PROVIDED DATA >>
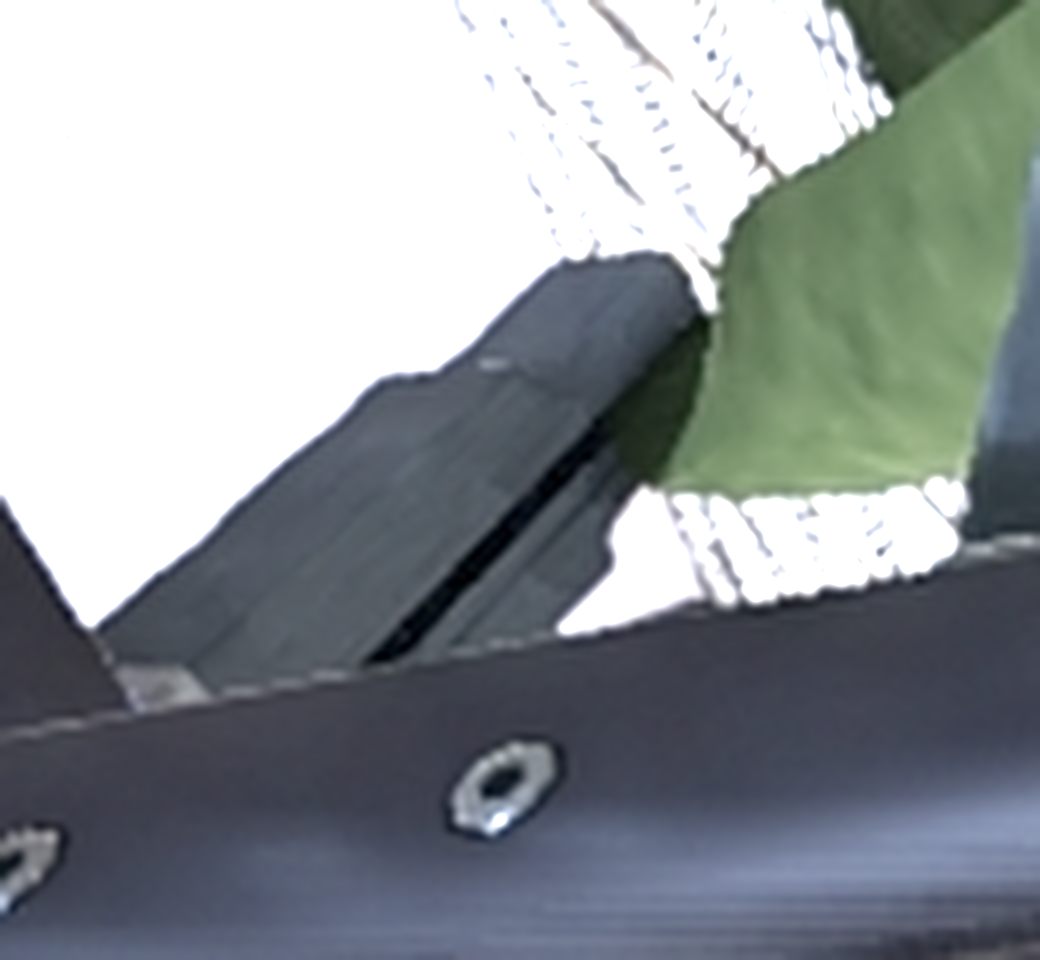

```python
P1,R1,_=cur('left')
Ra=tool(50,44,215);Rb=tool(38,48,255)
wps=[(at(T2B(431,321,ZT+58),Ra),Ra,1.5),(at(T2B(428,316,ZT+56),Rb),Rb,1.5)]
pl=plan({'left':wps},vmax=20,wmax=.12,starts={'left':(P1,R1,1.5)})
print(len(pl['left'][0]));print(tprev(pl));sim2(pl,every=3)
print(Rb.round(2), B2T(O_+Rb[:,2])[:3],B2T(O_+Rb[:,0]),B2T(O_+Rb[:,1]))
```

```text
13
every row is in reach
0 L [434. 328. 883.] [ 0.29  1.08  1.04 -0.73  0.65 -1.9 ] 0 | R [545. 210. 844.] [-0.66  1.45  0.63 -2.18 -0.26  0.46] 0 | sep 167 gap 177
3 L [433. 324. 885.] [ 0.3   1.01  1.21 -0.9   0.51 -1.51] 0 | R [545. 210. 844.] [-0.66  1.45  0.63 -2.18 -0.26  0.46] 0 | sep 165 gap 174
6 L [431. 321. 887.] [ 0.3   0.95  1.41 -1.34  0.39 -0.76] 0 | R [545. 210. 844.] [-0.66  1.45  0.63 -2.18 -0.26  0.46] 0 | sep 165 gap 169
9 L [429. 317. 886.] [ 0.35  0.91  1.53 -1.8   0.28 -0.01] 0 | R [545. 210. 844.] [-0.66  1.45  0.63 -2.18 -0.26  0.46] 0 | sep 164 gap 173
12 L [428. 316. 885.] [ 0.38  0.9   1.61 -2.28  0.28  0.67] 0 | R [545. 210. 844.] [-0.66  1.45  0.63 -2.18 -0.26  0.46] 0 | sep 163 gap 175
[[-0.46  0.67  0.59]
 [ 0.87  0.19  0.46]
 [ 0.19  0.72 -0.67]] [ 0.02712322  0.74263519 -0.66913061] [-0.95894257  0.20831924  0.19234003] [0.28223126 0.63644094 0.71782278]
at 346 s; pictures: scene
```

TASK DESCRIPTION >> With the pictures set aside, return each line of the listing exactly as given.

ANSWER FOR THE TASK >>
```python
P1,R1,_=cur('left')
Ra=tool(50,44,215);Rb=tool(38,48,255)
wps=[(at(T2B(431,321,ZT+58),Ra),Ra,1.5),(at(T2B(428,316,ZT+56),Rb),Rb,1.5)]
pl=plan({'left':wps},vmax=20,wmax=.12,starts={'left':(P1,R1,1.5)})
print(len(pl['left'][0]));print(tprev(pl));sim2(pl,every=3)
print(Rb.round(2), B2T(O_+Rb[:,2])[:3],B2T(O_+Rb[:,0]),B2T(O_+Rb[:,1]))
```

```text
13
every row is in reach
0 L [434. 328. 883.] [ 0.29  1.08  1.04 -0.73  0.65 -1.9 ] 0 | R [545. 210. 844.] [-0.66  1.45  0.63 -2.18 -0.26  0.46] 0 | sep 167 gap 177
3 L [433. 324. 885.] [ 0.3   1.01  1.21 -0.9   0.51 -1.51] 0 | R [545. 210. 844.] [-0.66  1.45  0.63 -2.18 -0.26  0.46] 0 | sep 165 gap 174
6 L [431. 321. 887.] [ 0.3   0.95  1.41 -1.34  0.39 -0.76] 0 | R [545. 210. 844.] [-0.66  1.45  0.63 -2.18 -0.26  0.46] 0 | sep 165 gap 169
9 L [429. 317. 886.] [ 0.35  0.91  1.53 -1.8   0.28 -0.01] 0 | R [545. 210. 844.] [-0.66  1.45  0.63 -2.18 -0.26  0.46] 0 | sep 164 gap 173
12 L [428. 316. 885.] [ 0.38  0.9   1.61 -2.28  0.28  0.67] 0 | R [545. 210. 844.] [-0.66  1.45  0.63 -2.18 -0.26  0.46] 0 | sep 163 gap 175
[[-0.46  0.67  0.59]
 [ 0.87  0.19  0.46]
 [ 0.19  0.72 -0.67]] [ 0.02712322  0.74263519 -0.66913061] [-0.95894257  0.20831924  0.19234003] [0.28223126 0.63644094 0.71782278]
at 346 s; pictures: scene
```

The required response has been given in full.